I will conclude this chapter on Feminist Lies and Fallacies with a fallacy of false analogy or false illustration, according as we may choose to term it. This quasi-argument was recently put forward in a defence speech by one of the prisoners in a suffragette trial and was subsequently repeated by George Bernard Shaw in a letter to The Times. Put briefly, the point attempted to be made is as follows: – Apostrophising men, it is said: “How would you like it if the historical relations of the sexes were reversed, if the making and the administrating of the laws and the whole power of the State were in the hands of women? Would not you revolt in such a condition of affairs?” Now to this quasi-argument the reply is sufficiently clear.
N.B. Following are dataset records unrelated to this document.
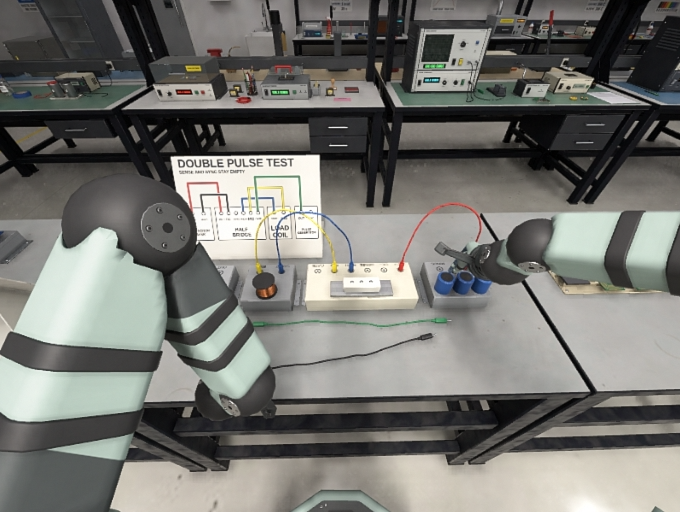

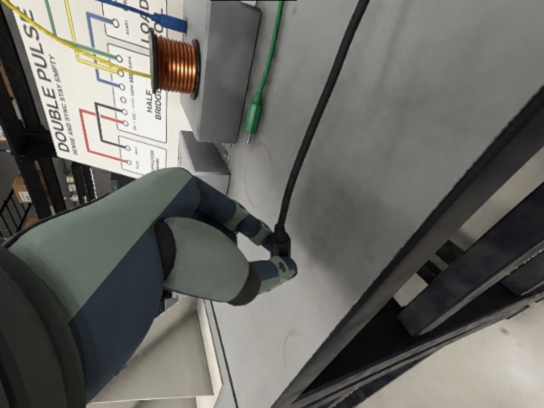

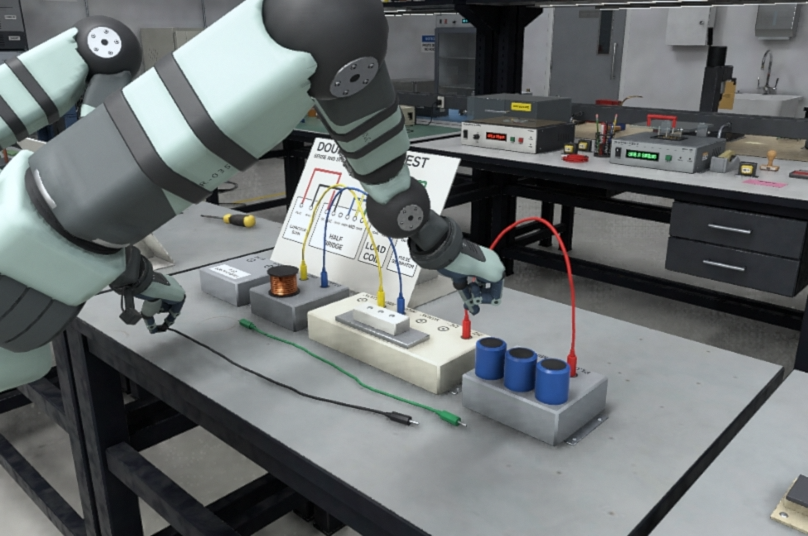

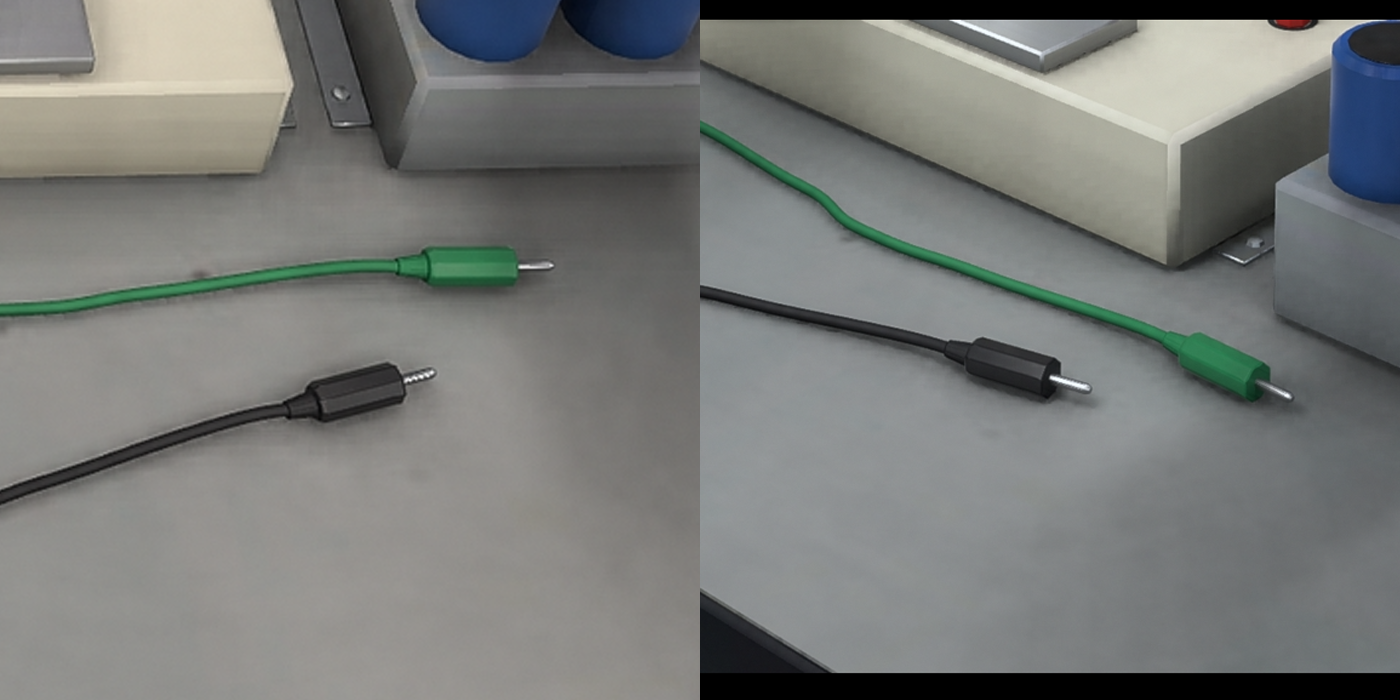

The moral intended to be conveyed in the hypothetical question put, is that women have just as much right to object to men’s domination, as men would have to object to women’s domination. But it is plain that the point of the whole question resides in a petitio principie– to wit, in the assumption that those challenged admit equal intellectual capacity and equal moral stability as between the average woman and the average man. Failing this assumption the challenge becomes senseless and futile. If we ignore mental and moral differences it is only a question of degree as to when we are landed in obvious absurdity. In “Gulliver’s Travels” we have a picture of society in which horses ruled the roost, and lorded it over human beings. In this satire Swift in effect put the question: “How would you humans like to be treated by horses as inferiors, just as horses are treated by you to-day?” I am, be it remembered, not instituting any comparison between the two cases, beyond pointing out that the argument as an argument is intrinsically the same in both.